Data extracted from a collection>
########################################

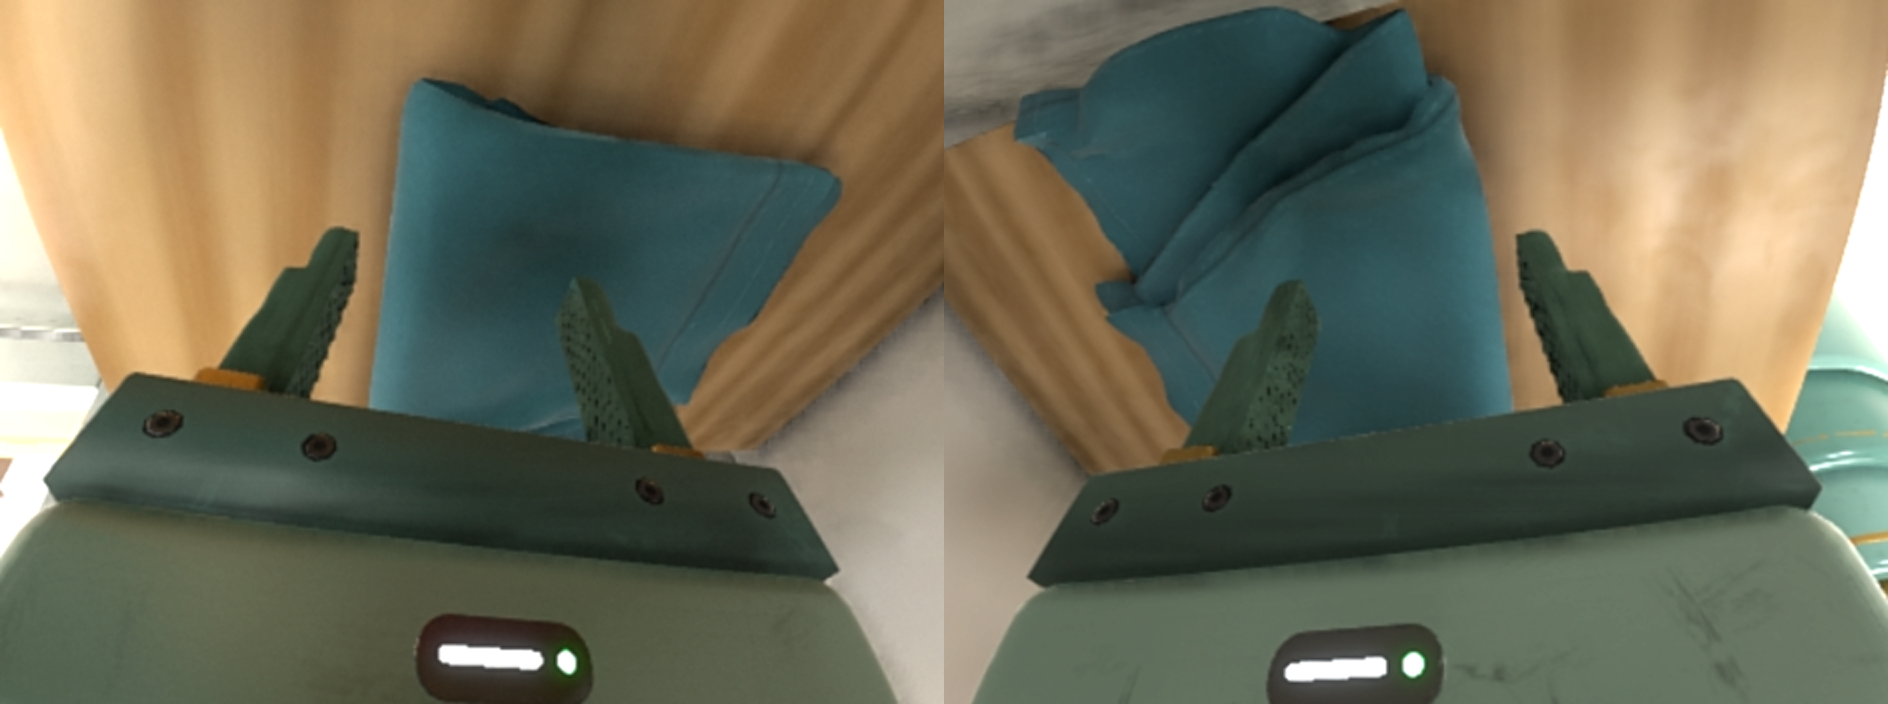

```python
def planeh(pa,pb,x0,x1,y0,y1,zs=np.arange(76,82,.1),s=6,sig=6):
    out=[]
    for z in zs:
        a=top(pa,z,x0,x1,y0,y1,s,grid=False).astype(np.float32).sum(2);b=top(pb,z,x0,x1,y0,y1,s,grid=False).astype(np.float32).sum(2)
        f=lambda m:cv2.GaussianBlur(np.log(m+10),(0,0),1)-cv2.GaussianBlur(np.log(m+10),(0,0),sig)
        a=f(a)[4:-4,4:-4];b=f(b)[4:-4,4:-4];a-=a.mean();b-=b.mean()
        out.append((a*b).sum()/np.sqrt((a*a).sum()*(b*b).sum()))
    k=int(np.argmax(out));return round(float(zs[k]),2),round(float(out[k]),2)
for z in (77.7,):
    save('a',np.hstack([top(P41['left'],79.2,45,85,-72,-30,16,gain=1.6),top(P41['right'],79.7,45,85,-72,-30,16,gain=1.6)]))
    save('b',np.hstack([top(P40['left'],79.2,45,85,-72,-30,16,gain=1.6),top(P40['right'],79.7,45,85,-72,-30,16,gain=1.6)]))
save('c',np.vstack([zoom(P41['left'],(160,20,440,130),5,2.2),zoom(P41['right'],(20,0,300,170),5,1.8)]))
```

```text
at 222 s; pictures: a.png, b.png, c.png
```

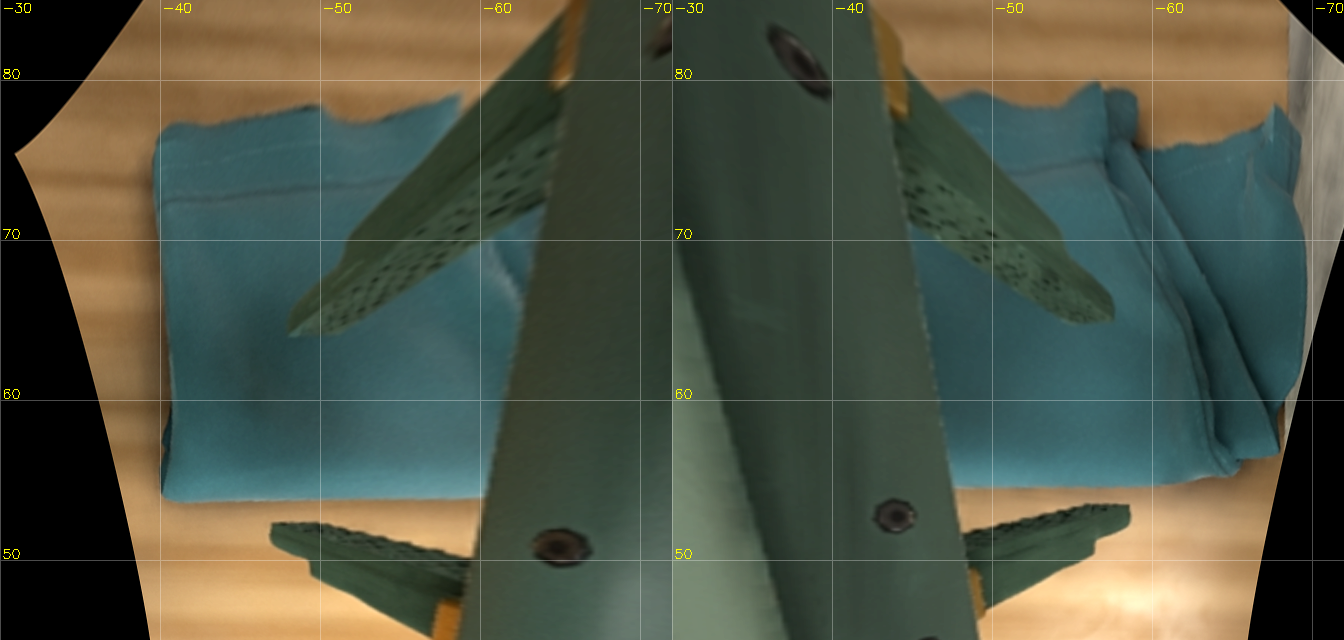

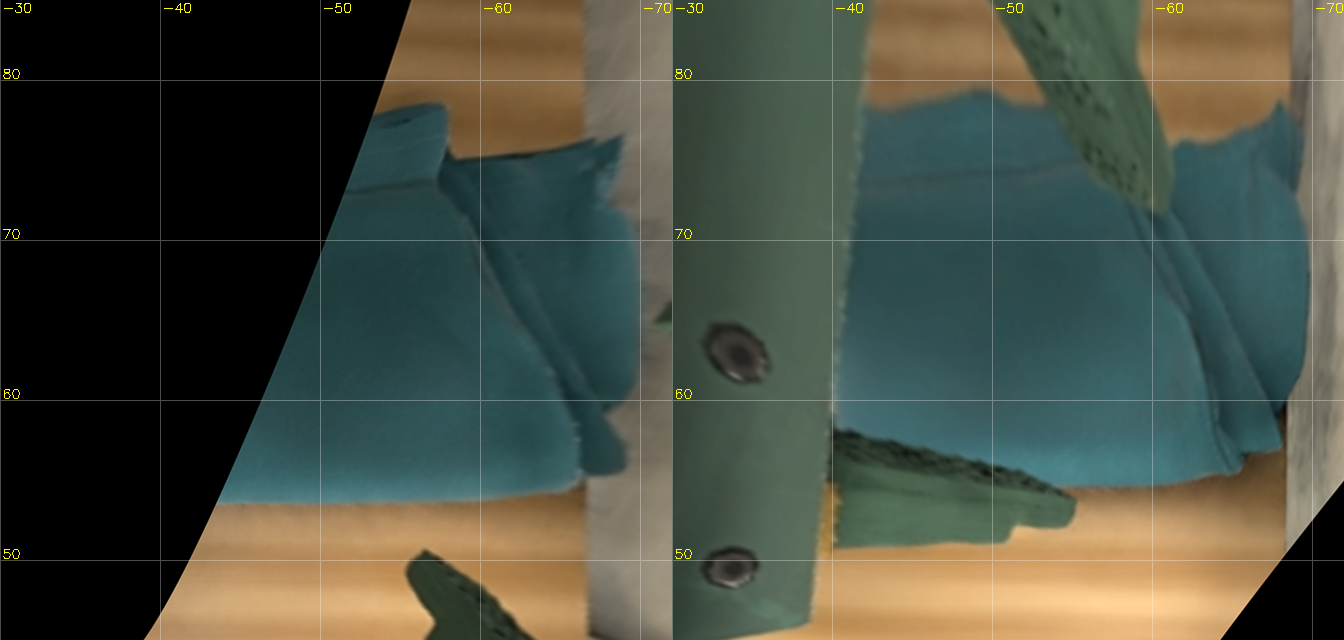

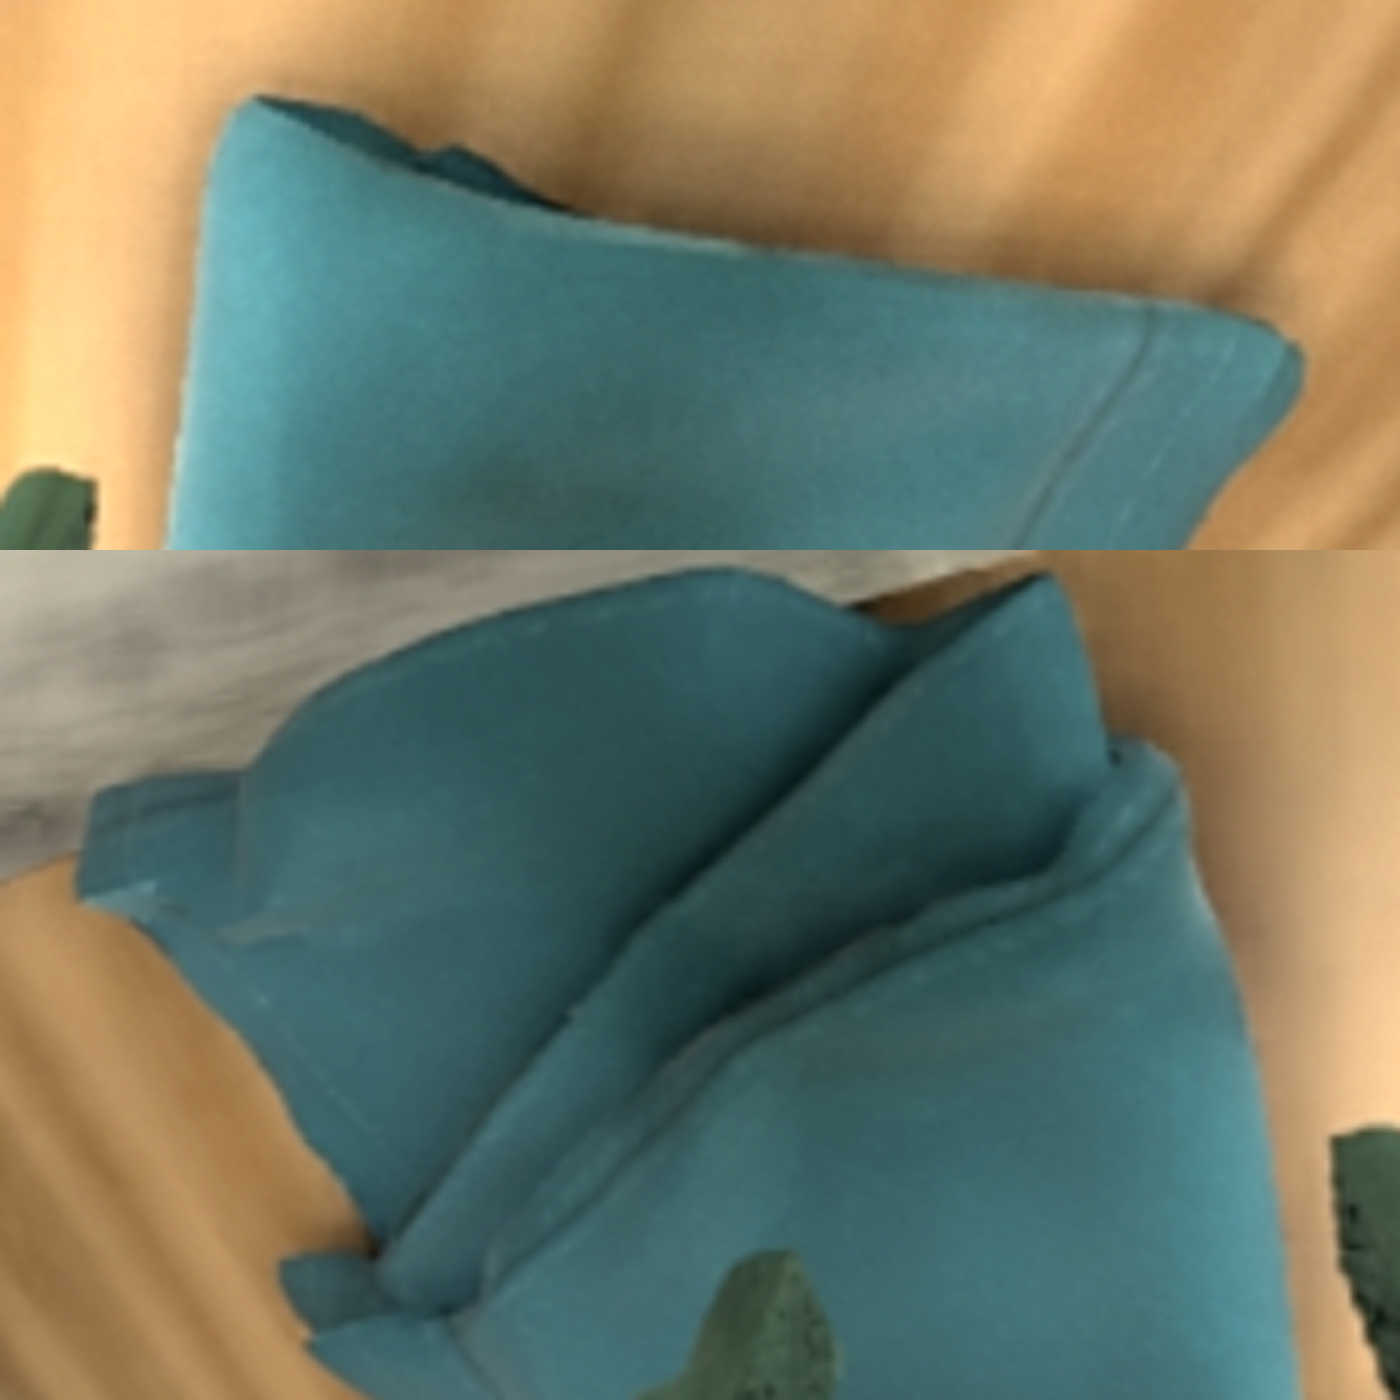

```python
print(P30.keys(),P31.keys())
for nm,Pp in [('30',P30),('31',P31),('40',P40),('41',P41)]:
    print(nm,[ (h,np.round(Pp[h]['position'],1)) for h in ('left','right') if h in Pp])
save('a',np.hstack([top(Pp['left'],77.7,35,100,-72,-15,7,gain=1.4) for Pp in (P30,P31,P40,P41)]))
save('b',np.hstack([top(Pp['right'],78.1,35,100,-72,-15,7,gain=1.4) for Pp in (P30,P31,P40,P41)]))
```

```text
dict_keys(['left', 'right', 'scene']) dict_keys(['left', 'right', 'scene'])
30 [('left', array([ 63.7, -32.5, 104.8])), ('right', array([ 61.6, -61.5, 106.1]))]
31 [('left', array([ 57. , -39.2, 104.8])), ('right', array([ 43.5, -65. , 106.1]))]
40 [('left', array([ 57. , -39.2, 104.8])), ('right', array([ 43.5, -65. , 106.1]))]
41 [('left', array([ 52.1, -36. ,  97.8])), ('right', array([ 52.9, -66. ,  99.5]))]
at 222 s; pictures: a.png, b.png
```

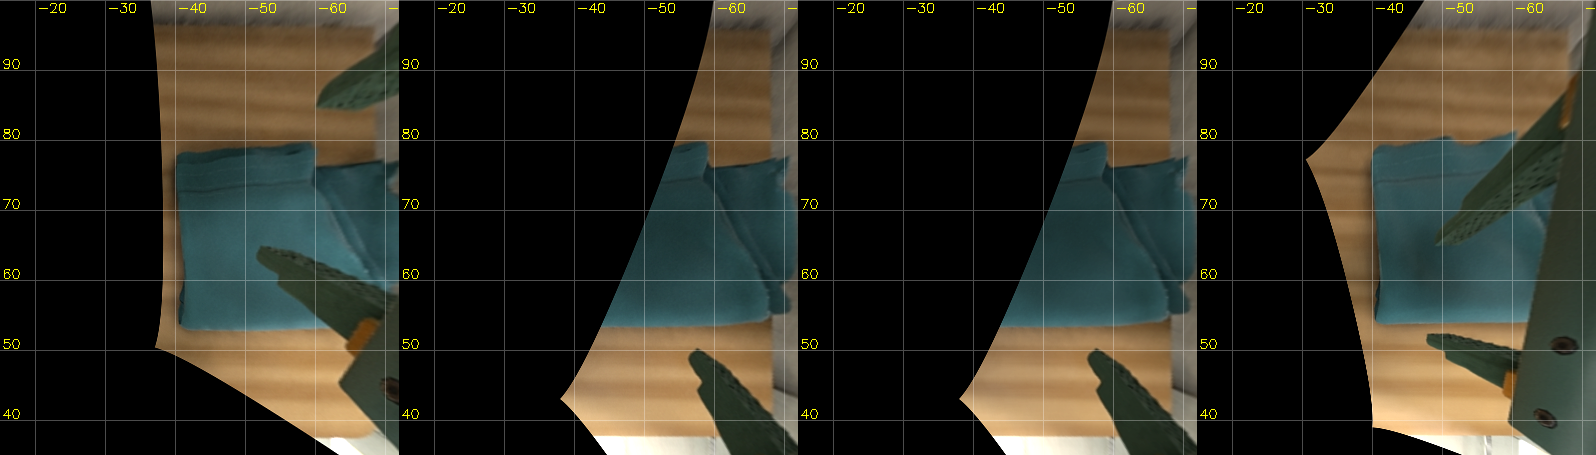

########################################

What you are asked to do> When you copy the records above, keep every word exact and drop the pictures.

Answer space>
```python
def planeh(pa,pb,x0,x1,y0,y1,zs=np.arange(76,82,.1),s=6,sig=6):
    out=[]
    for z in zs:
        a=top(pa,z,x0,x1,y0,y1,s,grid=False).astype(np.float32).sum(2);b=top(pb,z,x0,x1,y0,y1,s,grid=False).astype(np.float32).sum(2)
        f=lambda m:cv2.GaussianBlur(np.log(m+10),(0,0),1)-cv2.GaussianBlur(np.log(m+10),(0,0),sig)
        a=f(a)[4:-4,4:-4];b=f(b)[4:-4,4:-4];a-=a.mean();b-=b.mean()
        out.append((a*b).sum()/np.sqrt((a*a).sum()*(b*b).sum()))
    k=int(np.argmax(out));return round(float(zs[k]),2),round(float(out[k]),2)
for z in (77.7,):
    save('a',np.hstack([top(P41['left'],79.2,45,85,-72,-30,16,gain=1.6),top(P41['right'],79.7,45,85,-72,-30,16,gain=1.6)]))
    save('b',np.hstack([top(P40['left'],79.2,45,85,-72,-30,16,gain=1.6),top(P40['right'],79.7,45,85,-72,-30,16,gain=1.6)]))
save('c',np.vstack([zoom(P41['left'],(160,20,440,130),5,2.2),zoom(P41['right'],(20,0,300,170),5,1.8)]))
```

```text
at 222 s; pictures: a.png, b.png, c.png
```




```python
print(P30.keys(),P31.keys())
for nm,Pp in [('30',P30),('31',P31),('40',P40),('41',P41)]:
    print(nm,[ (h,np.round(Pp[h]['position'],1)) for h in ('left','right') if h in Pp])
save('a',np.hstack([top(Pp['left'],77.7,35,100,-72,-15,7,gain=1.4) for Pp in (P30,P31,P40,P41)]))
save('b',np.hstack([top(Pp['right'],78.1,35,100,-72,-15,7,gain=1.4) for Pp in (P30,P31,P40,P41)]))
```

```text
dict_keys(['left', 'right', 'scene']) dict_keys(['left', 'right', 'scene'])
30 [('left', array([ 63.7, -32.5, 104.8])), ('right', array([ 61.6, -61.5, 106.1]))]
31 [('left', array([ 57. , -39.2, 104.8])), ('right', array([ 43.5, -65. , 106.1]))]
40 [('left', array([ 57. , -39.2, 104.8])), ('right', array([ 43.5, -65. , 106.1]))]
41 [('left', array([ 52.1, -36. ,  97.8])), ('right', array([ 52.9, -66. ,  99.5]))]
at 222 s; pictures: a.png, b.png
```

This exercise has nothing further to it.